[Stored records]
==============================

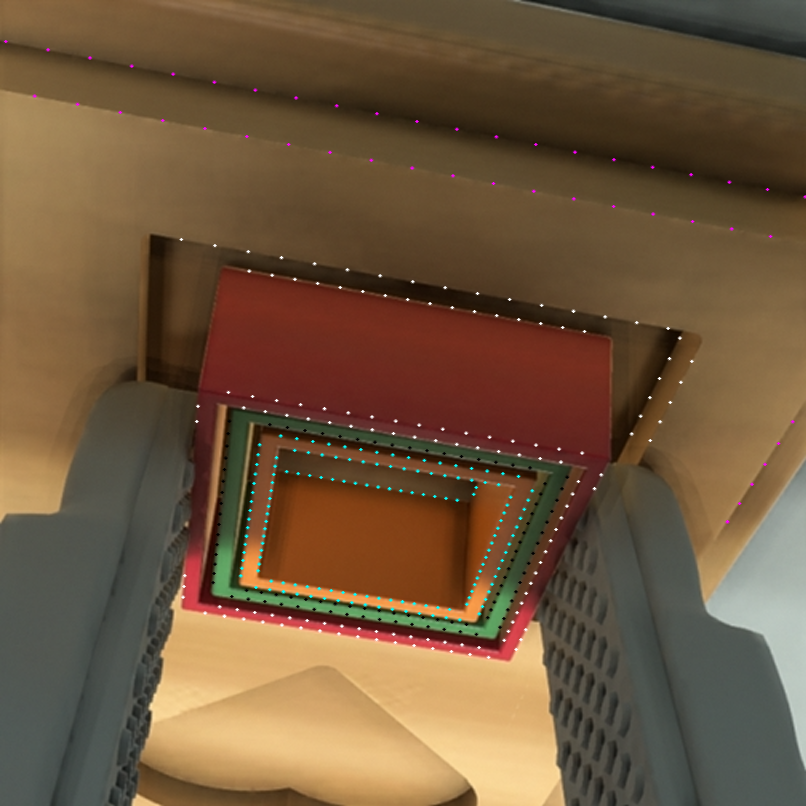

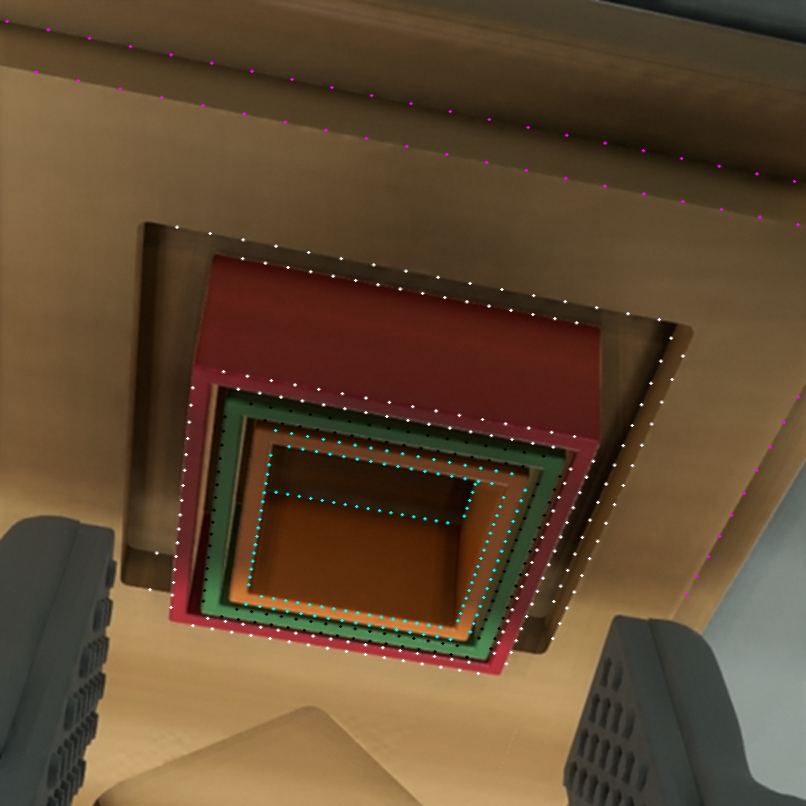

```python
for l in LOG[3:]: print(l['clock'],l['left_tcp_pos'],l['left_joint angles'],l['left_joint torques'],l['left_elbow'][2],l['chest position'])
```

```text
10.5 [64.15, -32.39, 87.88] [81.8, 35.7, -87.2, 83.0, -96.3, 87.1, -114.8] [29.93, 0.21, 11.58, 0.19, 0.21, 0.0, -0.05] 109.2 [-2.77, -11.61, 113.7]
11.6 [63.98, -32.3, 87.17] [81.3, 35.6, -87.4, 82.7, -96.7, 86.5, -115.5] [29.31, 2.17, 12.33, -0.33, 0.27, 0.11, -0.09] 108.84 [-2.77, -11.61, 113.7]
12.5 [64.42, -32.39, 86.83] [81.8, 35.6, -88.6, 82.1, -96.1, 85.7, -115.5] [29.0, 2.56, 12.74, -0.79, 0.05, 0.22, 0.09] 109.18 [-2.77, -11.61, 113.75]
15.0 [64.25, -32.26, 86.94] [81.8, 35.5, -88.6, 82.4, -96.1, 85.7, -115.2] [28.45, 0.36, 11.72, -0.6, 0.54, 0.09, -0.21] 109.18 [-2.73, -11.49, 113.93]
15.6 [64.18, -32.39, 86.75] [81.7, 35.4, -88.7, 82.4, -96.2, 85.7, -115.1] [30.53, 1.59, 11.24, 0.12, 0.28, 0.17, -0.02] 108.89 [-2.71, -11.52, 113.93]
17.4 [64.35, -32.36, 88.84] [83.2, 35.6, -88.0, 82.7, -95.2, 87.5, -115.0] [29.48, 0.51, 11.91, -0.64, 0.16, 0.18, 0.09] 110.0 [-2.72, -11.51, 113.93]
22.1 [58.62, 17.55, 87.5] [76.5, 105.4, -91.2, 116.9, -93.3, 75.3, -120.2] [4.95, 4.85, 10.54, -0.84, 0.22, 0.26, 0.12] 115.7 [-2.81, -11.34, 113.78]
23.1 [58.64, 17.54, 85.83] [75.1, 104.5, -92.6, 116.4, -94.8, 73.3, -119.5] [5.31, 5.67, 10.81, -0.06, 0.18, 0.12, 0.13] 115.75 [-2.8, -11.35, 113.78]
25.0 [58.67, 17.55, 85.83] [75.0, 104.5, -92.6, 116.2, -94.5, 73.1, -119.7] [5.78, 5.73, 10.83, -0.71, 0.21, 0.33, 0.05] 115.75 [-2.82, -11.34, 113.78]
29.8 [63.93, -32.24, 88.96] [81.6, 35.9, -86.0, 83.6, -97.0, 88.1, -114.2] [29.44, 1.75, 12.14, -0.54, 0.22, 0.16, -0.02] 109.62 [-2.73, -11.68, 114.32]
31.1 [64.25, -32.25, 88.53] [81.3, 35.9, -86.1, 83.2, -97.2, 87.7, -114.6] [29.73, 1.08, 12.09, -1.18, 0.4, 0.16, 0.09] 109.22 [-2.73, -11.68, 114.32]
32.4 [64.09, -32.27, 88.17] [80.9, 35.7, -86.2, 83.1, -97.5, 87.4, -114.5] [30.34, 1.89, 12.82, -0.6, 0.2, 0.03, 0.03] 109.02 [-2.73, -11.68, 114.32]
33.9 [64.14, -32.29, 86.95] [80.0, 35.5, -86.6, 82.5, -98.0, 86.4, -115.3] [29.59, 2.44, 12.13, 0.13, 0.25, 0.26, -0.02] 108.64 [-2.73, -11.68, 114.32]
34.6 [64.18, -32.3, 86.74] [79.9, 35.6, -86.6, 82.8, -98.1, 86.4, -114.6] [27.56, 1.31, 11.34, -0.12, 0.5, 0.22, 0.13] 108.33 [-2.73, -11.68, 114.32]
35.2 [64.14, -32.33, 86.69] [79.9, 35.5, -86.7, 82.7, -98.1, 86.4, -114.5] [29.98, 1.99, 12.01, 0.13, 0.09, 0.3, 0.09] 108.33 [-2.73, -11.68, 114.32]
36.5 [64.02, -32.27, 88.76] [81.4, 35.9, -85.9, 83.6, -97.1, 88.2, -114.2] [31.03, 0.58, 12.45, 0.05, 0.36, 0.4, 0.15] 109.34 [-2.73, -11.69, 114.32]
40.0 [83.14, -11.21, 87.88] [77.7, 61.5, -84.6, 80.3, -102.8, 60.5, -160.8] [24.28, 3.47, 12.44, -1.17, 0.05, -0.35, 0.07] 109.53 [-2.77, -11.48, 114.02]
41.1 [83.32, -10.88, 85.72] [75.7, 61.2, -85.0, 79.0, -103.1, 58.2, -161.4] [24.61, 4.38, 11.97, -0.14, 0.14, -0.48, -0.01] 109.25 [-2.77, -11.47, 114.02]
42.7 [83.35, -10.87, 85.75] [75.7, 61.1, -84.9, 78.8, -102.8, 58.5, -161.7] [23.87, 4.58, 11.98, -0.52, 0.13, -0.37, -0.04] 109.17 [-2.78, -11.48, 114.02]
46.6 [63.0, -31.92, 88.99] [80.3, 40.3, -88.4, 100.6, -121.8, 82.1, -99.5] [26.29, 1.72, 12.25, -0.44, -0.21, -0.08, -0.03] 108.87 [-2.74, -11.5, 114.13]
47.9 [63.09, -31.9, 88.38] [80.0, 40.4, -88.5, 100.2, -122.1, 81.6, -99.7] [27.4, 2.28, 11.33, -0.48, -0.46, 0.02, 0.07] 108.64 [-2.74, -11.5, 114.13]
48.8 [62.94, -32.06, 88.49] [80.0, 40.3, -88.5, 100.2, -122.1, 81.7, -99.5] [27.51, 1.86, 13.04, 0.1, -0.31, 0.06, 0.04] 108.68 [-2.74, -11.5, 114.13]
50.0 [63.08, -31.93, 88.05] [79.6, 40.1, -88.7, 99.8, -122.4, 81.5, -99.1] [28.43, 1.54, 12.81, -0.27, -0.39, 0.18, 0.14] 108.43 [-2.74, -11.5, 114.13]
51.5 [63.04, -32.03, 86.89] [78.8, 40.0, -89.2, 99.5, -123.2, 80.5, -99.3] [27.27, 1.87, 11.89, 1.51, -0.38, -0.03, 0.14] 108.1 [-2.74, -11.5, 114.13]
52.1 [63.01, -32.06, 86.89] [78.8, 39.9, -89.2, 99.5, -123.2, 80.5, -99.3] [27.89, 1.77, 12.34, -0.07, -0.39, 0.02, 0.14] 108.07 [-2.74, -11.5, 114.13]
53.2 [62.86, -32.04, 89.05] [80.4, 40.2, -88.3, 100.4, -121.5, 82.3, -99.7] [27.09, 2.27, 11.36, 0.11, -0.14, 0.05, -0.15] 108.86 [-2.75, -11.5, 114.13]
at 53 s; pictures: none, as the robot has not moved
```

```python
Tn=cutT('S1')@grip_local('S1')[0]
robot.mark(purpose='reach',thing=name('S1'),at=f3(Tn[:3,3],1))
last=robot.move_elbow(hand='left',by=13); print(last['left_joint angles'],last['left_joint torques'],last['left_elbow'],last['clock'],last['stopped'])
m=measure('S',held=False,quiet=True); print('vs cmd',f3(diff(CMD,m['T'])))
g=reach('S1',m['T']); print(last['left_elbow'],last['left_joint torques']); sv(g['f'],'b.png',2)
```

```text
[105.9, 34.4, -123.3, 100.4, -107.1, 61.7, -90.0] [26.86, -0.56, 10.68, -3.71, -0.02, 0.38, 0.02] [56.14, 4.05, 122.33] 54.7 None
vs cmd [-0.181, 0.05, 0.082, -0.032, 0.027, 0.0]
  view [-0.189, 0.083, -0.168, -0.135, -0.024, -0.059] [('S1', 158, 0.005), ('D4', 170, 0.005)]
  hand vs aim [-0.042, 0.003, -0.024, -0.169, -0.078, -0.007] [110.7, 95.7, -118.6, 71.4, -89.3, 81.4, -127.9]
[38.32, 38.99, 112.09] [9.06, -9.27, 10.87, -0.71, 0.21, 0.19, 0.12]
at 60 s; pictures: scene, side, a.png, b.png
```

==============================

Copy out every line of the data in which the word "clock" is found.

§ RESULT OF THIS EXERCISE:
for l in LOG[3:]: print(l['clock'],l['left_tcp_pos'],l['left_joint angles'],l['left_joint torques'],l['left_elbow'][2],l['chest position'])
last=robot.move_elbow(hand='left',by=13); print(last['left_joint angles'],last['left_joint torques'],last['left_elbow'],last['clock'],last['stopped'])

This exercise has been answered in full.